Looking back, 1976 was probably the wonder year. It not only saw Trower with perhaps his finest line-up, with Dewar and Lordan, but at the peak of his popularity and releasing two superb albums - Long Misty Days (the title song of which remains lodged in your memory years after you've first heard it) and what is one of Rock's most extraordinary live albums - so extraordinary that it reached the US's Top 10 charts.

It's simply called Robin Trower Live and it was recorded at a gig in Stockholm during 1975 by the Swedish Broadcasting Corporation. Trower has said that he had no idea it was being recorded at the time and certainly the band had no idea an album would come from the gig but, like The Who's legendary Live At Leeds, it was one of that tiny handful of live albums that actually adds to a band's legacy, rather than making you wish they'd stuck with studio releases. It's free, powerful, soulful and apparently completely untouched by overdubs and post-event fiddling, having been recorded on analogue gear with minimal processing. If you have ever doubted live albums can work, you owe it to yourself to seek this one out!
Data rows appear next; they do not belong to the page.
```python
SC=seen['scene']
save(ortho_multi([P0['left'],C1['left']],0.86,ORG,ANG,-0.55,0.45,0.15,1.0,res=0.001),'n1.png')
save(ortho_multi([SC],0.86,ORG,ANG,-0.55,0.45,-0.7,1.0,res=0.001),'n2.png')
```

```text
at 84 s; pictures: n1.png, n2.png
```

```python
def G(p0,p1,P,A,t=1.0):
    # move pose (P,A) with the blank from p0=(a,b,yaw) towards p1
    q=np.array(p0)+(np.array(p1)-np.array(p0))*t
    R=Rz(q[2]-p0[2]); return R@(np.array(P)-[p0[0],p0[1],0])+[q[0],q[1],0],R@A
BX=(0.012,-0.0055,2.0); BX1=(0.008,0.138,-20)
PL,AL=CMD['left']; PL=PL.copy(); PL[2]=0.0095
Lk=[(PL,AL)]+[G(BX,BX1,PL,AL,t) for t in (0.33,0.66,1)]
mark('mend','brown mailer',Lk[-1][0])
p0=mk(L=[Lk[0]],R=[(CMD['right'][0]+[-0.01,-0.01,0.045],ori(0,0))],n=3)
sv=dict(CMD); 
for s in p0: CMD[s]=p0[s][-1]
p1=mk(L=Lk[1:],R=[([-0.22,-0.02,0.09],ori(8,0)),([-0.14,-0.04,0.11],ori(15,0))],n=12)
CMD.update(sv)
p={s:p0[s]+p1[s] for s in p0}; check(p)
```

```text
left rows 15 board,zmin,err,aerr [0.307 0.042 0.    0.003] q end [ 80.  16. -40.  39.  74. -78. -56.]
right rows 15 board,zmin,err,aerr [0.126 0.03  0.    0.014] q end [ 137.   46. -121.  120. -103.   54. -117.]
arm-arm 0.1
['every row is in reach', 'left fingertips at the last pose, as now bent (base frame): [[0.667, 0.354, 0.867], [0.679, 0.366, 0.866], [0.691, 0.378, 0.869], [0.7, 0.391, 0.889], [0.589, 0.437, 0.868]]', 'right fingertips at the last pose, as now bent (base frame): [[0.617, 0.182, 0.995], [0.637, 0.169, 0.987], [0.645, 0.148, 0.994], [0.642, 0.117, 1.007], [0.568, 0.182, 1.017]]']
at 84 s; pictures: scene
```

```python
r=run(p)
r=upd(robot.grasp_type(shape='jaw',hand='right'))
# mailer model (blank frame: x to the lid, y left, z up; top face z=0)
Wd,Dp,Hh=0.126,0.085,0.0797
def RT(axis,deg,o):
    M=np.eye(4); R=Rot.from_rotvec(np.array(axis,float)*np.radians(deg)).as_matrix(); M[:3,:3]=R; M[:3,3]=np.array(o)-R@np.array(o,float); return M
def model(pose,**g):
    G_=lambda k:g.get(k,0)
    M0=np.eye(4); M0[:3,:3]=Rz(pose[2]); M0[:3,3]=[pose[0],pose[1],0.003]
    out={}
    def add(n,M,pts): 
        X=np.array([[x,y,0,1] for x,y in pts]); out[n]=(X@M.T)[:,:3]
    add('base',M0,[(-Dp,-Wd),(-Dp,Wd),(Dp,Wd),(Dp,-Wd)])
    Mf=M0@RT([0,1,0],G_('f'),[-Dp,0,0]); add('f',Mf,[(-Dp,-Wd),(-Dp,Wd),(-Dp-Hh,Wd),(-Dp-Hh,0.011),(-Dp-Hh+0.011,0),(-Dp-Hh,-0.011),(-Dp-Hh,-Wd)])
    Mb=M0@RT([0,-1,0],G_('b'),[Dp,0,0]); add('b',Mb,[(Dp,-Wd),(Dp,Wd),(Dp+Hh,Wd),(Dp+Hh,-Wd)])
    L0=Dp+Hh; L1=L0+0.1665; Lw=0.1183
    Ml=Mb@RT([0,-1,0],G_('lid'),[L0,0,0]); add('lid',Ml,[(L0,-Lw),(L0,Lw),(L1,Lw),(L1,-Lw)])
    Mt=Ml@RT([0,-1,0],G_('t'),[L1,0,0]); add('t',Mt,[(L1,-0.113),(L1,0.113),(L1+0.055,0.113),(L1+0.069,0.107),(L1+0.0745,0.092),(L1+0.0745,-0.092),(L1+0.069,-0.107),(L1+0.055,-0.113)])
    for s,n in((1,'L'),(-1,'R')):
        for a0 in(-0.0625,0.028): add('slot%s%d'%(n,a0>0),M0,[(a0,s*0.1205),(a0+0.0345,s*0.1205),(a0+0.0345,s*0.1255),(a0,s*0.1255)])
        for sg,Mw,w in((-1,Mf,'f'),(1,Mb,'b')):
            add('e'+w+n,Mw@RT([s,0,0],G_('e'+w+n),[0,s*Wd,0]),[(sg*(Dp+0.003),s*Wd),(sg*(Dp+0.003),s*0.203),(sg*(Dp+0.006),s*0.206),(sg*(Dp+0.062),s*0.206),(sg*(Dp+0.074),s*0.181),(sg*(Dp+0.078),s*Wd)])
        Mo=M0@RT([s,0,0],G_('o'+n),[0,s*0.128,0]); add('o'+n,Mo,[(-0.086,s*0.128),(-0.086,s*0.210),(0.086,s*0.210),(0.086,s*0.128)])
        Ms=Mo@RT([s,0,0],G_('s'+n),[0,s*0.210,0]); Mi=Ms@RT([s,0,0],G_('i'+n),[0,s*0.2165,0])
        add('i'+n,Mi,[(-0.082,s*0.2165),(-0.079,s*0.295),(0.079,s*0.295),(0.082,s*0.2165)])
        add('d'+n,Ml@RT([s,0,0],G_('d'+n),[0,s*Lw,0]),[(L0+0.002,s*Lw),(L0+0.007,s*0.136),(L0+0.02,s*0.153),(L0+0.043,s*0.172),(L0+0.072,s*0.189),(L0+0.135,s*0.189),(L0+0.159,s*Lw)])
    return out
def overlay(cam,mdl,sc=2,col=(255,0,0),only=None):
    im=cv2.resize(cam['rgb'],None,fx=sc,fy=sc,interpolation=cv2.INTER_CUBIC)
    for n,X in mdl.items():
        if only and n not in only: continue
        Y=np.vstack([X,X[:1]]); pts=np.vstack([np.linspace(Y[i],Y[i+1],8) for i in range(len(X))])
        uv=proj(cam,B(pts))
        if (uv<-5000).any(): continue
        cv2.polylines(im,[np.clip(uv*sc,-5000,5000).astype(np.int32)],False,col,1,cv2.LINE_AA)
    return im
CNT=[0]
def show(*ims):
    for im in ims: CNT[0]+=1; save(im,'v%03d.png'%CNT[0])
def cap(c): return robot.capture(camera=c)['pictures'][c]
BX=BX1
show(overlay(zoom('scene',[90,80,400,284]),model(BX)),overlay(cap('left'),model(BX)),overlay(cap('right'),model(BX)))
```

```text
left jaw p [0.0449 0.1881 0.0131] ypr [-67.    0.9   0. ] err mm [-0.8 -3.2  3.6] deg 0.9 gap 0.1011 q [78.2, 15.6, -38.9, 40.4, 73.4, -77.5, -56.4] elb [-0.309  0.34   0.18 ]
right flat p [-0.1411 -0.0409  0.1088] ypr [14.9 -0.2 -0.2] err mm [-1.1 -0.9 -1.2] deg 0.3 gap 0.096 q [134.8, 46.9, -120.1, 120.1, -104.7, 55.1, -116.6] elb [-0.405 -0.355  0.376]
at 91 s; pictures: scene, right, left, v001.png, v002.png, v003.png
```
On the face of it, Robin Tower's sound and approach shouldn't be too hard to emulate. The starting point is the classic Strat and Marshall combination and, mercifully, not the legendary 1952 Strat made on a Wednesday afternoon, with the neck screwed on by .... you know the score. In fact, as Trower says in our interview, he is quite happy using new ones and has his own signature Strat to prove it.  The same with amps. Yes, his classic era sound was from classic era valve/tube Marshalls, but today he uses a pair of Marshall's fine Vintage/Modern 50 Watt combos. The effects are easy, too - they are all by Fulltone, and all widely available, though most good quality pedals will do unless you are trying to be 100 per cent authentic. My colleague Mr Casswell even asked Robin to go through them one at a time, which he generously does in our video.

Strings? It's getting trickier here. Time was when the great man used a set of tens but these days he has gone up a bit at the skinny end, to a 12 and a 15. He also tunes down a whole tone, which makes for some superlative tonal weight to his trademark long, slow bends and vibratos.

As for the rest, the trademark Robin Tower sound (as you will see in his jam with Casswell) is with the Strat set firmly to the neck pickup. The only slight question mark here is that in a fascinating 2008 interview with Paul Gilbert in Guitar World, Trower talks about using the middle pickup quite a lot. Maybe he did, but most players would immediately associate him with the neck option. Perhaps more significant is that an out and out shredder like Gilbert (rated as one of the greatest of all time) cites Robin Trower as one of his personal 'greats'. Listen to the roots Trower himself draws on - BB King, Albert King, Otis Rush, the Soul music he grew up with (he's reputed to pay special tribute to James Brown) and pay extra special attention to that sweet vibrato and bending technique, which, along with his gift for melody, make Robin Trower an instantly recognisable master of Blues/Rock.